Collateral Education in digital childhood: evidence of Algorithmic Learning in 4 and 5 year old children.

Authors

  • Felype Lopes Bastos Author

DOI:

https://doi.org/10.69849/437a1c52

Keywords:

Collateral Education, Algorithmic Learning, Digital Childhood, Early Childhood Education, Digital Culture

Abstract

This article investigates forms of learning that emerge in contemporary childhood beyond formal schooling, focusing on the role of algorithmic systems in shaping behaviors, repertoires, and modes of interaction in children aged 4 to 5 years. It is based on the hypothesis that children not only learn outside school but are continuously shaped by digital environments that operate through content feedback loops, immediacy of responses, and induction of behavioral patterns. 

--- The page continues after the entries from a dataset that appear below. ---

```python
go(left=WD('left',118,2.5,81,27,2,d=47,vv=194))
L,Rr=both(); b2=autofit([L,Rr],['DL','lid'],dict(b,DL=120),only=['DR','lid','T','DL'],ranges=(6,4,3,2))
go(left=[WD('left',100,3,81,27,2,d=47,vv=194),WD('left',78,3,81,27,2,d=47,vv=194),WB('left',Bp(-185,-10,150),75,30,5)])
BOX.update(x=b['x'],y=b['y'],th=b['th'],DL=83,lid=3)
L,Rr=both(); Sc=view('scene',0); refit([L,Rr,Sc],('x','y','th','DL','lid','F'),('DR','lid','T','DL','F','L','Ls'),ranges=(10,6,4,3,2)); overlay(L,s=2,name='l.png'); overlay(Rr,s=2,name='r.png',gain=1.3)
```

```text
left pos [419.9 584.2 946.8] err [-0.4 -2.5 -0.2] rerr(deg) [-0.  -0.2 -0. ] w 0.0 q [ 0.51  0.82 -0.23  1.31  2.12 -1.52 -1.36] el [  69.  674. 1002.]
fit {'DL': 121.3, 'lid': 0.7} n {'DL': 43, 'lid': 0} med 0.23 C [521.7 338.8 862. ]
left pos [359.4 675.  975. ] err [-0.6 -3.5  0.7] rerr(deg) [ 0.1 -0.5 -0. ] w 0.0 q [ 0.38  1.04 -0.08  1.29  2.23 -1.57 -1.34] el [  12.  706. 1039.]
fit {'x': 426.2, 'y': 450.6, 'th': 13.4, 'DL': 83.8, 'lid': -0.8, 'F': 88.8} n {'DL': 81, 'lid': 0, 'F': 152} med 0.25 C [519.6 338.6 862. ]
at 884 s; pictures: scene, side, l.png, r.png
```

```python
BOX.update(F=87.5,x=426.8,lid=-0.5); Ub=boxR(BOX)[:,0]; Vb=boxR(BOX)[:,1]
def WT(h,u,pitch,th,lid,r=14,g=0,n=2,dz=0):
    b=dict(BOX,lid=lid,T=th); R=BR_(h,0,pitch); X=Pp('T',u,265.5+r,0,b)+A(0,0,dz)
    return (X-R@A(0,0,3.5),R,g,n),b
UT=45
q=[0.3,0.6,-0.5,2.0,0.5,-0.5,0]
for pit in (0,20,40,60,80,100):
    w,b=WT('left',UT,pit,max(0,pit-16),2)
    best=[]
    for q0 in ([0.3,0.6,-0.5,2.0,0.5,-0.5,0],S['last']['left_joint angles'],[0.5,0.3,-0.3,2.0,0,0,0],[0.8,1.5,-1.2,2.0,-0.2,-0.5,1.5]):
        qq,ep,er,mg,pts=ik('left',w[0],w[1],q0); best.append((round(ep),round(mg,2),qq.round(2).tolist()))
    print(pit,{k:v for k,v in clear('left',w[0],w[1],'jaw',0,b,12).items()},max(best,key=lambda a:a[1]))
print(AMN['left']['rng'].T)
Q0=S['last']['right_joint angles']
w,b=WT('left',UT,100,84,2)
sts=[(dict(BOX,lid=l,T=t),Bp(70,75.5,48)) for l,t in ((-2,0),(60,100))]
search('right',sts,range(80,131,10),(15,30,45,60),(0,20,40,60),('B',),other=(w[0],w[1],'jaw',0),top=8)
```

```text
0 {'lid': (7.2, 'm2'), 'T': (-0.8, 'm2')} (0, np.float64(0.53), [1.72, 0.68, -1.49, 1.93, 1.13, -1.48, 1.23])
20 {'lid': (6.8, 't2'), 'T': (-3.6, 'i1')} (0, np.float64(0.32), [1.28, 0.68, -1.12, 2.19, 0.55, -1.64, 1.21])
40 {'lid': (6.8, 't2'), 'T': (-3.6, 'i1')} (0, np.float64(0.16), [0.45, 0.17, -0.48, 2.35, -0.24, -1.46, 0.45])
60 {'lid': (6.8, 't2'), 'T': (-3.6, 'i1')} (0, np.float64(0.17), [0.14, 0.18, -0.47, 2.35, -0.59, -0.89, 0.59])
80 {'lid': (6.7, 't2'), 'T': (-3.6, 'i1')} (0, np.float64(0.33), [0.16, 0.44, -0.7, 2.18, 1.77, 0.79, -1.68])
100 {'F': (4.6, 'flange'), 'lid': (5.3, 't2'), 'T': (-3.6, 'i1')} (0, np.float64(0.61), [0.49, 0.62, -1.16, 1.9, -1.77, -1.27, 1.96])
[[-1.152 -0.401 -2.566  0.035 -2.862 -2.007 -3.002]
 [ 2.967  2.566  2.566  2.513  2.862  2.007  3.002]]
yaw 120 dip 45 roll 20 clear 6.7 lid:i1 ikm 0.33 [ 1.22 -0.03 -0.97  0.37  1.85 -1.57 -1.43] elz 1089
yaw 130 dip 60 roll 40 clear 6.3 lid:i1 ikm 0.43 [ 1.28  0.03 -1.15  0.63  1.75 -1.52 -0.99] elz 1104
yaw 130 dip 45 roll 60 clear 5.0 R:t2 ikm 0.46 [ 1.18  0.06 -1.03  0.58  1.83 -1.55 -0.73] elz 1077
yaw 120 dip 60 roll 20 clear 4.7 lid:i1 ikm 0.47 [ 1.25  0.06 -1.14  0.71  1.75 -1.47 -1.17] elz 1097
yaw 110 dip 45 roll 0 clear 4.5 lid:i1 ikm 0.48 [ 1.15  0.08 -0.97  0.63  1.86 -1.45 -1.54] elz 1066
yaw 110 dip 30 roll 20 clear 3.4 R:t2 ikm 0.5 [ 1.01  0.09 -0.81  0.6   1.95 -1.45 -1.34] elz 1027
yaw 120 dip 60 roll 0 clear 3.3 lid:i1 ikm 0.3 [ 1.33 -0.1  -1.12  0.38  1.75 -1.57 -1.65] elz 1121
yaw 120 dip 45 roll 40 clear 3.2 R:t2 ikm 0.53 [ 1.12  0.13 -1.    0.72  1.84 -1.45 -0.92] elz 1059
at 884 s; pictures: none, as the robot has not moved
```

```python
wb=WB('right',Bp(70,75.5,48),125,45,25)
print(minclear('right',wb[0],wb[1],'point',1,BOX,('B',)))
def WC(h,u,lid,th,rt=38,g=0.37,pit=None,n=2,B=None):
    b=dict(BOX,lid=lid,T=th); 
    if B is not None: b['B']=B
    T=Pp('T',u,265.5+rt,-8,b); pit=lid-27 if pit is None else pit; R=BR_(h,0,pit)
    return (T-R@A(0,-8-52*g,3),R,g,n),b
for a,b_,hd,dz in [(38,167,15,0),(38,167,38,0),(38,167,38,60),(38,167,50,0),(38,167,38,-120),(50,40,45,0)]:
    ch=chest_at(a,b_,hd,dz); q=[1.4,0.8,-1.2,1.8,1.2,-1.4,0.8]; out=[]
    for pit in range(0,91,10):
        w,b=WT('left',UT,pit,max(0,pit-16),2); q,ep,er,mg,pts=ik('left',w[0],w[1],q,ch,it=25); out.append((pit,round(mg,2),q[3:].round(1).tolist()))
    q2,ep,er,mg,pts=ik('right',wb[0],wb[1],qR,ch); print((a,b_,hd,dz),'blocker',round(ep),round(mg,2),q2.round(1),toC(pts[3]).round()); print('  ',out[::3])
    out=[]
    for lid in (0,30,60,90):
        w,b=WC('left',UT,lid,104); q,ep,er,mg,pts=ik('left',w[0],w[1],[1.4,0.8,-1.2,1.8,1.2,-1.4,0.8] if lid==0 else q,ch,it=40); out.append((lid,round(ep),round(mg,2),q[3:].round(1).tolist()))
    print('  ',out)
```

The research, linked to a doctoral study, adopts a qualitative approach with a phenomenological basis and was conducted with early childhood education teachers in a public school located in Duque de Caxias, Rio de Janeiro, Brazil. The objective was to understand how these professionals perceive the manifestations of such learning processes in everyday school life. Data were collected through a semi-structured questionnaire and analyzed through thematic categories, grounded in phenomenological interpretation. 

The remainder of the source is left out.